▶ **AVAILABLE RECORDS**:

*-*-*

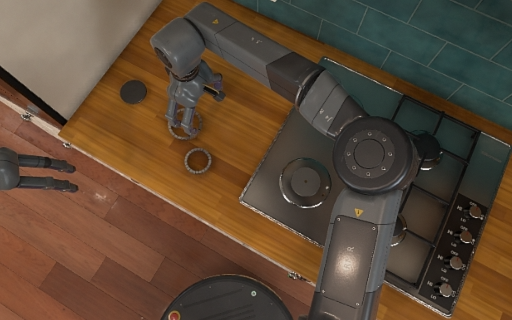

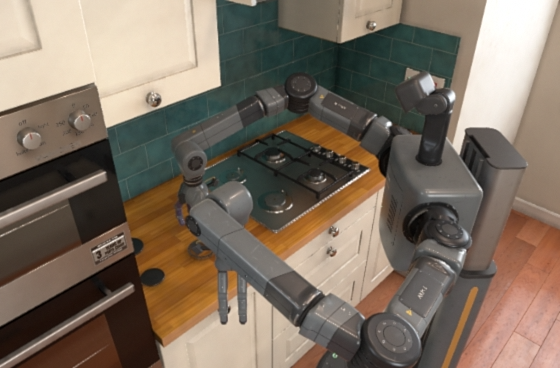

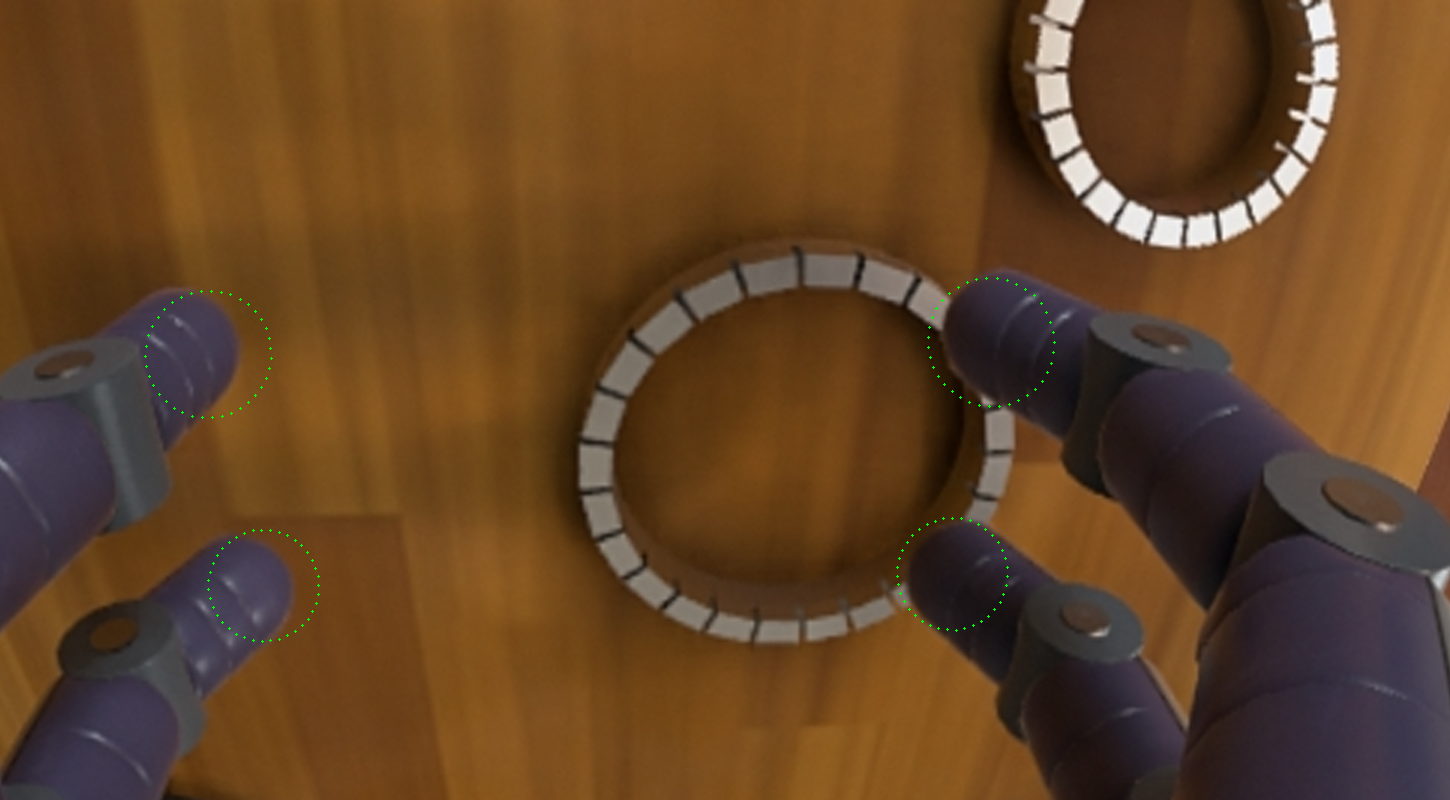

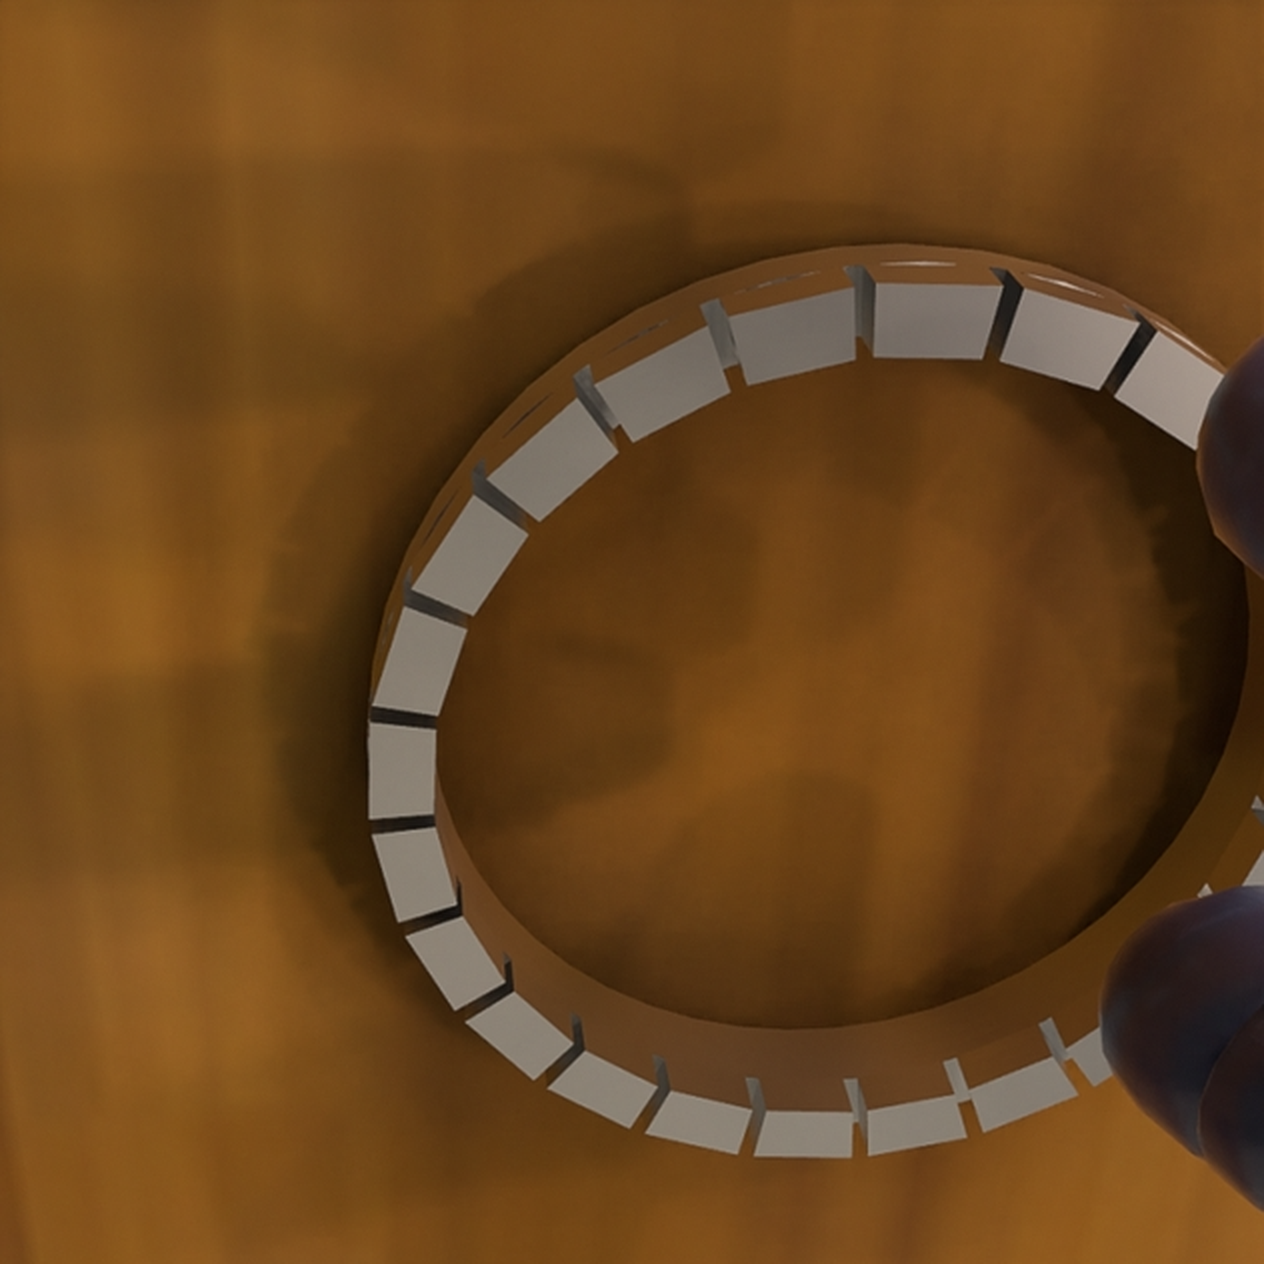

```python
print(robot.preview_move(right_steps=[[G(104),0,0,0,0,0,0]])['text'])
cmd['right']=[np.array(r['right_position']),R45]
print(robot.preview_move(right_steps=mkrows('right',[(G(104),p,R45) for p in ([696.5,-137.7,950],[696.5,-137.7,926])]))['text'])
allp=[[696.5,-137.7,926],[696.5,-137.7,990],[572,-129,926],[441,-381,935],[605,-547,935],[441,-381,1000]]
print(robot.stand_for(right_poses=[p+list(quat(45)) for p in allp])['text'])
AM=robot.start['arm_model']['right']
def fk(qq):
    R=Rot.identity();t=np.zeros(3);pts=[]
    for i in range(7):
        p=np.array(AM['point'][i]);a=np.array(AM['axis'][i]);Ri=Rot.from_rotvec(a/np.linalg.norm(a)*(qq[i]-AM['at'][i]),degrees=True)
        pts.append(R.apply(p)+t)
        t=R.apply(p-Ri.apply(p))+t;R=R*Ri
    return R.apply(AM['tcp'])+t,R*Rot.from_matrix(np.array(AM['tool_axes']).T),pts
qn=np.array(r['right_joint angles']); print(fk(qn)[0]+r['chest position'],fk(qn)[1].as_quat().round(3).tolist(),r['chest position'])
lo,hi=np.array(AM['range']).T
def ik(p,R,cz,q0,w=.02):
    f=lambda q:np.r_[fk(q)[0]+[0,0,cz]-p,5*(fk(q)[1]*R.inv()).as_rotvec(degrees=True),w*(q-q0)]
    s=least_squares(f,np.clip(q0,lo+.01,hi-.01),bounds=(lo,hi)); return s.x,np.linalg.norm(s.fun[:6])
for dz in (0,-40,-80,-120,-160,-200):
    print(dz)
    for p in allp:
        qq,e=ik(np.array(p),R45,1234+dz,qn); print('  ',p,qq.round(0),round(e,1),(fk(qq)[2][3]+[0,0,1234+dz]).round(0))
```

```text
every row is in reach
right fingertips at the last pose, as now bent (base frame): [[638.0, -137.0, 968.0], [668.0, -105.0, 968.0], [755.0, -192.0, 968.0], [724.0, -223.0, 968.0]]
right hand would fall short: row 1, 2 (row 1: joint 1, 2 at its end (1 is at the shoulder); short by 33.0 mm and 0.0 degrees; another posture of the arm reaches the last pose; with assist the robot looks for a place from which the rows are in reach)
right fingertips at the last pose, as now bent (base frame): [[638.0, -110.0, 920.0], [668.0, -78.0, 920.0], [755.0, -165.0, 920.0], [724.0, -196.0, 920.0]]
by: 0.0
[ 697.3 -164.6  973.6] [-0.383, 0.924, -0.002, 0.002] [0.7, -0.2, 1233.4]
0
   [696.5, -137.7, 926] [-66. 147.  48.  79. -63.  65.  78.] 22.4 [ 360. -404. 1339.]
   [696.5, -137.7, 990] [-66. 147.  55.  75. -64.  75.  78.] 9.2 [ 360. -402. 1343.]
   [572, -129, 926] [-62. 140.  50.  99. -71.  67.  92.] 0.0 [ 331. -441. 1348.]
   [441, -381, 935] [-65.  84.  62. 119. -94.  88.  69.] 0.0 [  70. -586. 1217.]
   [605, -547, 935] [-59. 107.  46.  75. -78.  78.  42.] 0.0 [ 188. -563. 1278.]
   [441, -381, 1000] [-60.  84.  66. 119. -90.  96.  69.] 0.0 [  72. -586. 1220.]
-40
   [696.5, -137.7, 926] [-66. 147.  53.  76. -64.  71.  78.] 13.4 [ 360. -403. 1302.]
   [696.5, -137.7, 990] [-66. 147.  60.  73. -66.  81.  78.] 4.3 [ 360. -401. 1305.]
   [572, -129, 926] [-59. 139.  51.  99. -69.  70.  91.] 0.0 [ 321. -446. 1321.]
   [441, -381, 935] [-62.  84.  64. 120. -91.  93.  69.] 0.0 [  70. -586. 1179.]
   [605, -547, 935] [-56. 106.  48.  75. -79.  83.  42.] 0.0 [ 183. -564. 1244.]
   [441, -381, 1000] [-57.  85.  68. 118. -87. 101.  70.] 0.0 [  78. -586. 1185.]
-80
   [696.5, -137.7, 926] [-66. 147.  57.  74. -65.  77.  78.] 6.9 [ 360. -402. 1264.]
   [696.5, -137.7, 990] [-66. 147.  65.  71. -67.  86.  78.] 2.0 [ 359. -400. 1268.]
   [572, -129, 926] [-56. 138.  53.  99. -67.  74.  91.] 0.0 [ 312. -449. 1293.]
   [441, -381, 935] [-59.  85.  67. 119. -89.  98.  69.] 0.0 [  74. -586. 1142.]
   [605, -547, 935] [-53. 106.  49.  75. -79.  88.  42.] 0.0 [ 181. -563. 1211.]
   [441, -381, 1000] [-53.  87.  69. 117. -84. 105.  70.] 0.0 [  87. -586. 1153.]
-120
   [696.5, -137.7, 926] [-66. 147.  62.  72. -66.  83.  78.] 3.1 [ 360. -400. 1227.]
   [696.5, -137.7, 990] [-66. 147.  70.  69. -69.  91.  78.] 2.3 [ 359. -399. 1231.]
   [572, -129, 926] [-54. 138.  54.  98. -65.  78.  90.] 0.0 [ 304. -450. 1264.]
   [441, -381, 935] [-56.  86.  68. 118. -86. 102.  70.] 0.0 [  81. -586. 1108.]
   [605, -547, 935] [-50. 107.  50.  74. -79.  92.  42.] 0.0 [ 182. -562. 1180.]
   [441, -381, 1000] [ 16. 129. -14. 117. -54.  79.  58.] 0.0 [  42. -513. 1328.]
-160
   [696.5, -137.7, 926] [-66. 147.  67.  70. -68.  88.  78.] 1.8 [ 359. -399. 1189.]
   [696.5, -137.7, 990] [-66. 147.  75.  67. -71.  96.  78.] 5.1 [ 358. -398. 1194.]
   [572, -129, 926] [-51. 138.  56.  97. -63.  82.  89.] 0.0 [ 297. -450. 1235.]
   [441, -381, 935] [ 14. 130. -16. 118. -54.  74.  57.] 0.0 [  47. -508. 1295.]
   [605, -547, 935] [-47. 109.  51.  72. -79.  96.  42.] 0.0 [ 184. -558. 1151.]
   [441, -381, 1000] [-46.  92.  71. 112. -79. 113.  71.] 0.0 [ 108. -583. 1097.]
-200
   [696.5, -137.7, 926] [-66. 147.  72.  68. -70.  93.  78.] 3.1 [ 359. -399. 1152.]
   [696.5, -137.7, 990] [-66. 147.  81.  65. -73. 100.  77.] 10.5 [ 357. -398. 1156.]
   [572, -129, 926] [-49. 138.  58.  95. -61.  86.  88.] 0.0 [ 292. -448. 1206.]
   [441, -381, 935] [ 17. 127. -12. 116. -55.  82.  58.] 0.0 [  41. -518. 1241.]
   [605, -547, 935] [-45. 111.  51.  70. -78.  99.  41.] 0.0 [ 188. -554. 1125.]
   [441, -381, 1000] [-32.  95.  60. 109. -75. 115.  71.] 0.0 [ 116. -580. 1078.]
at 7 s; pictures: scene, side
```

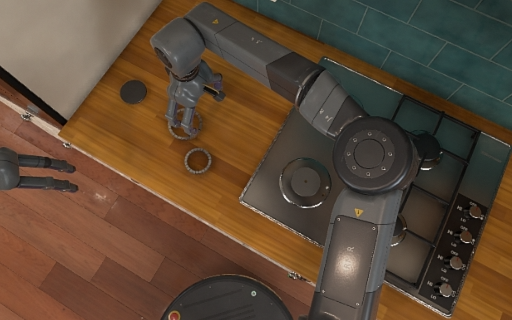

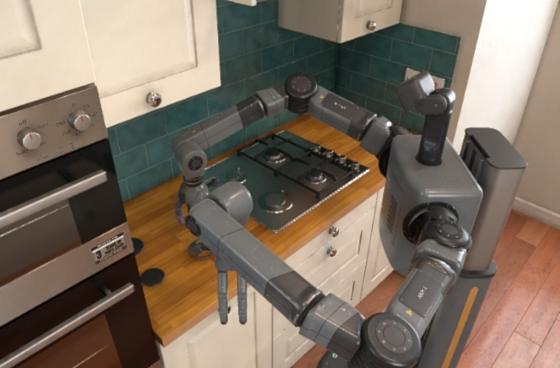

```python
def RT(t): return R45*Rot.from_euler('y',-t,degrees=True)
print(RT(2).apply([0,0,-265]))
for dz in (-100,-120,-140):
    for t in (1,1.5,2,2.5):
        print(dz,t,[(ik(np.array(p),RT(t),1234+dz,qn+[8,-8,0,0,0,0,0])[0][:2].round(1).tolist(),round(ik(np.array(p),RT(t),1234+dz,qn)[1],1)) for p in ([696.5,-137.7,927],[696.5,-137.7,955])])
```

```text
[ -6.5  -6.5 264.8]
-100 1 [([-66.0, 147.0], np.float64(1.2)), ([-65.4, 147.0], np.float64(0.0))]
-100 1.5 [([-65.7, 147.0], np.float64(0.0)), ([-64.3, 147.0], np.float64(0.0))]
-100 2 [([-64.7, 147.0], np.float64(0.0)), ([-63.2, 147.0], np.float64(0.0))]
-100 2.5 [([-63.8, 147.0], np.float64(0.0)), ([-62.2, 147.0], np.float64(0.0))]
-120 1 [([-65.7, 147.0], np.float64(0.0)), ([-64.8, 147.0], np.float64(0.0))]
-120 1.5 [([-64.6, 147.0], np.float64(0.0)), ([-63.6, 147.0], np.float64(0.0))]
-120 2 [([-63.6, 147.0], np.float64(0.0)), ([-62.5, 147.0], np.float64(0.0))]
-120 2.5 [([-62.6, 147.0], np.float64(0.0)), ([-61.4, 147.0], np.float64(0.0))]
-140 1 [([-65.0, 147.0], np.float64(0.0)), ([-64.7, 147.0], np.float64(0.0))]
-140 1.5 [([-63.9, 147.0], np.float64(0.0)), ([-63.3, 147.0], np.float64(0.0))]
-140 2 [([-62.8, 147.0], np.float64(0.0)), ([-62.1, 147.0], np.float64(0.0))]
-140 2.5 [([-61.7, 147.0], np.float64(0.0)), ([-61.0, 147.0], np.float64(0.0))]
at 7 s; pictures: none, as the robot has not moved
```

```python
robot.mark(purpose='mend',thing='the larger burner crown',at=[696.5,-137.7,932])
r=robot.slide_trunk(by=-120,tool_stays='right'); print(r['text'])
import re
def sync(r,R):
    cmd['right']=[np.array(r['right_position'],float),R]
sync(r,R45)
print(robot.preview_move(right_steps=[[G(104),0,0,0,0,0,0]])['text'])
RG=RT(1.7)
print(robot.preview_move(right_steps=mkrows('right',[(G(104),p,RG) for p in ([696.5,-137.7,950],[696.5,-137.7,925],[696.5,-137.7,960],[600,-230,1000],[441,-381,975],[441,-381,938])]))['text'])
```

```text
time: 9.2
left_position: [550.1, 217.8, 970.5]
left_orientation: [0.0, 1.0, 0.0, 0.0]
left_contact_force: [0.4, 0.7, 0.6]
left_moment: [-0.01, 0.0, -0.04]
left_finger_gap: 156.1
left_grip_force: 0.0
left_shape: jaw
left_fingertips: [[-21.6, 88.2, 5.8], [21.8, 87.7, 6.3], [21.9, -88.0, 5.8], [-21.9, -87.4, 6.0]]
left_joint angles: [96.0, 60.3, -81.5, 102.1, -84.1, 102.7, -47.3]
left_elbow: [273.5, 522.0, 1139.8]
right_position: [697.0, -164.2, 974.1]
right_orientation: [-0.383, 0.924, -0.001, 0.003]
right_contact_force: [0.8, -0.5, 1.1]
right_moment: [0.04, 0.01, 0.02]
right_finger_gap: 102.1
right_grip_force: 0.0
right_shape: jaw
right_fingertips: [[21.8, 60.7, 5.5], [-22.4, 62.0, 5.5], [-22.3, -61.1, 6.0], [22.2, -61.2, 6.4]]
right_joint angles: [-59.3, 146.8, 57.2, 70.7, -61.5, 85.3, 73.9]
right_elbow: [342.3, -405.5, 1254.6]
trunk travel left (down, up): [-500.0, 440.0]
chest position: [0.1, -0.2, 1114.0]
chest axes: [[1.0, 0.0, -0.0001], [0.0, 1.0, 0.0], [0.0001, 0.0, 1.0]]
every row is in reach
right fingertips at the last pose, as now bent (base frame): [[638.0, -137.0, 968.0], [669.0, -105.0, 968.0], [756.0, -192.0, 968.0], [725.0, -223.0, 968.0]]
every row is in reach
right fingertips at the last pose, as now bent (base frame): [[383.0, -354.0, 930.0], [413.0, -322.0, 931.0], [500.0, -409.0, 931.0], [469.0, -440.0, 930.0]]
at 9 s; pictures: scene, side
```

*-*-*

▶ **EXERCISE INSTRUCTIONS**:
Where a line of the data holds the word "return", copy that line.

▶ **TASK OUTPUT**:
    return R.apply(AM['tcp'])+t,R*Rot.from_matrix(np.array(AM['tool_axes']).T),pts
    s=least_squares(f,np.clip(q0,lo+.01,hi-.01),bounds=(lo,hi)); return s.x,np.linalg.norm(s.fun[:6])
def RT(t): return R45*Rot.from_euler('y',-t,degrees=True)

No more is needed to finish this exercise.